I know I have to use the equation:

-b (plus or negative)(sqrt)b²-4ac
x= ---------------------------------
2a

The question I have is x²-2x-5=10. I have ot use the completed square form to solve the equation but im confused.

Also another question I have is to investigate by substituting values for x satisfying -5(Larger than or equal to) x (Lessthan or equal to) 5, find the largest possible value of:

6
--------
x²-2x-5

And then justify why my chosen value of x maximises the equation.

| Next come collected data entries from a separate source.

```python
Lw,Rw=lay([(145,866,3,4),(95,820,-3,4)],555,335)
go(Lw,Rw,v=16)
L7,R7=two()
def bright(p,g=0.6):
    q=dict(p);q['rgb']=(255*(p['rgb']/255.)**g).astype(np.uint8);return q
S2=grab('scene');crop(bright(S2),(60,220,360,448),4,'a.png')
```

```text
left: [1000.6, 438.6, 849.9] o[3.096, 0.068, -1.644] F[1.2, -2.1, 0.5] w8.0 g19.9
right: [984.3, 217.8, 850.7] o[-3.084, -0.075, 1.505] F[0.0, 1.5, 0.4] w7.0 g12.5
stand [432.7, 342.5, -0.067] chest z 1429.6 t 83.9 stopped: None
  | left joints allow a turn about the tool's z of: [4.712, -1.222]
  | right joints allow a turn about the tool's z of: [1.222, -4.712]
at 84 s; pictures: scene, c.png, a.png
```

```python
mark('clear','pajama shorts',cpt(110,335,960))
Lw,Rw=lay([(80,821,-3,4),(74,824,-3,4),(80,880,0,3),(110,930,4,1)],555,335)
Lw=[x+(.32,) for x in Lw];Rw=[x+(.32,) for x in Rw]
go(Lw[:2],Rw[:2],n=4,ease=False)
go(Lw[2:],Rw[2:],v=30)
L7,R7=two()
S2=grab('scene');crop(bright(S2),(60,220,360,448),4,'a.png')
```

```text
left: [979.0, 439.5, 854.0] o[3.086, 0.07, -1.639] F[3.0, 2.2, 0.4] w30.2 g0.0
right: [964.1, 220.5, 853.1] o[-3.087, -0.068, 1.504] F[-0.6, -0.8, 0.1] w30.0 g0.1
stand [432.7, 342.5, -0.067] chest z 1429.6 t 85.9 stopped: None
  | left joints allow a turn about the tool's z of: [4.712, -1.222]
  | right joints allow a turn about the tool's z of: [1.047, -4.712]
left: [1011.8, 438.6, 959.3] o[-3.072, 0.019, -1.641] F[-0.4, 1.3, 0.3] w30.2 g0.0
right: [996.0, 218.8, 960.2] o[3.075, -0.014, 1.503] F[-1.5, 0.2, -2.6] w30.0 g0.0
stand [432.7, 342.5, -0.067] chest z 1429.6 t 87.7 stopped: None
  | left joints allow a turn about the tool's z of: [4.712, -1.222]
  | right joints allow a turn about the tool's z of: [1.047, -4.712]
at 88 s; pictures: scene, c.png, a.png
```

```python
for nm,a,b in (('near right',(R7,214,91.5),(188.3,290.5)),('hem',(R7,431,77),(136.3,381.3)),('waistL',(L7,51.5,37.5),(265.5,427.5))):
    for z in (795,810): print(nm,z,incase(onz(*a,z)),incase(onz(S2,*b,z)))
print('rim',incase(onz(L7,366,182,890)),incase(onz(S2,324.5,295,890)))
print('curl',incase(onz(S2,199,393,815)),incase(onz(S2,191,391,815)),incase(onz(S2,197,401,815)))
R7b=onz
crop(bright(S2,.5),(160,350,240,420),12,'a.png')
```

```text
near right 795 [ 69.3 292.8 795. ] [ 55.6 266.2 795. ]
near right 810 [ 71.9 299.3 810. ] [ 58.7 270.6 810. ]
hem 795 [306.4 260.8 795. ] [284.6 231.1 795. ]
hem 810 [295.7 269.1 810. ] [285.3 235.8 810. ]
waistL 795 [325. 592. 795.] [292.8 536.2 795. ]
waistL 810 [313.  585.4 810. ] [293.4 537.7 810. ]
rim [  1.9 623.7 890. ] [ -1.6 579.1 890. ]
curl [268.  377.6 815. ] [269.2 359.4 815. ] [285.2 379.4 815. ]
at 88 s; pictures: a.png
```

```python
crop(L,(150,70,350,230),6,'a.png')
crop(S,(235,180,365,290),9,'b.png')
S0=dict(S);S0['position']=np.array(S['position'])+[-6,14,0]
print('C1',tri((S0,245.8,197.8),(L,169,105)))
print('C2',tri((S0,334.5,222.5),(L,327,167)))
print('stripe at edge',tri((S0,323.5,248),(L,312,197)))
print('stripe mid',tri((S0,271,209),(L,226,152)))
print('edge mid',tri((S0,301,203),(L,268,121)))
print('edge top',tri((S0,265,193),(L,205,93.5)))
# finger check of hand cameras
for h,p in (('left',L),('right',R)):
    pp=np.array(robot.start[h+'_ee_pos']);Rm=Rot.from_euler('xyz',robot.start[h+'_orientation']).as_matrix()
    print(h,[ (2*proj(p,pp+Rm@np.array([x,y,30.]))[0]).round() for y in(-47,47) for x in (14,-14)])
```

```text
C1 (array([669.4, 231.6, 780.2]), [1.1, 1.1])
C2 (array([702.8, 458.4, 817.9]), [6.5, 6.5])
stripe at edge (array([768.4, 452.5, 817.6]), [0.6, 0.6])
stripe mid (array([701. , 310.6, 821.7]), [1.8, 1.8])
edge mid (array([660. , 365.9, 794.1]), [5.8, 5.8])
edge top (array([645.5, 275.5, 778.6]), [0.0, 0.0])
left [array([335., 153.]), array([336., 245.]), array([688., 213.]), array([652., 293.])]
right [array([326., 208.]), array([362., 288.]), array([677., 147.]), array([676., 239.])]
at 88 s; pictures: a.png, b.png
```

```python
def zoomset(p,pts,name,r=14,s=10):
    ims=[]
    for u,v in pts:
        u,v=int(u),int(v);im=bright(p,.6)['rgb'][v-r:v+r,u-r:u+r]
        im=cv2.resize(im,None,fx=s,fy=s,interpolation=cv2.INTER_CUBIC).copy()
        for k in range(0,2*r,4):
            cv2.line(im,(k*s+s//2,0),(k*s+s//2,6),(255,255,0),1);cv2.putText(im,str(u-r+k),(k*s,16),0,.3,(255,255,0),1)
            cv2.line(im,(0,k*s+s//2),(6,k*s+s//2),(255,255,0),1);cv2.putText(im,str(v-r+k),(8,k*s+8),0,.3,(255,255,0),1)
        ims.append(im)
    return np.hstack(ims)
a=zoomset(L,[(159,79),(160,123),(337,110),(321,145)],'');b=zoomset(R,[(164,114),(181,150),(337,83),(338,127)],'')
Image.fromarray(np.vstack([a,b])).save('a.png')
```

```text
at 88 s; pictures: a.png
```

Sorry for the long questions and stuff but if oyu wouldnt mind explaining how you did them that would help me pestering you next time

2. Originally Posted by Yppolitia
The question I have is x²-2x-5=10. I have ot use the completed square form to solve the equation but im confused.
x^2 - 2x - 5 = 0

x^2 - 2x = 5

Now, we want to add a number to both sides such that the LHS will be a perfect square. As it happens x^2 + 2a + a^2 = (x + a)^2. Comparing the coefficient of the linear term of this form with the linear term in the equation above we can see that
2a = -2
a = -1

Thus a^2 = (-1)^2 = 1. So add 1 to both sides:
x^2 - 2x + 1 = 5 + 1
(x - 1)^2 = 6
x - 1 = (+/-)sqrt(6)
x = 1 (+/-) sqrt(6)

We can check this using the quadratic formula:
x^2 - 2x - 5 = 0
Gives
x = {-(-2) (+/-) sqrt([-2]^2 - 4*1*(-5))}/(2*1)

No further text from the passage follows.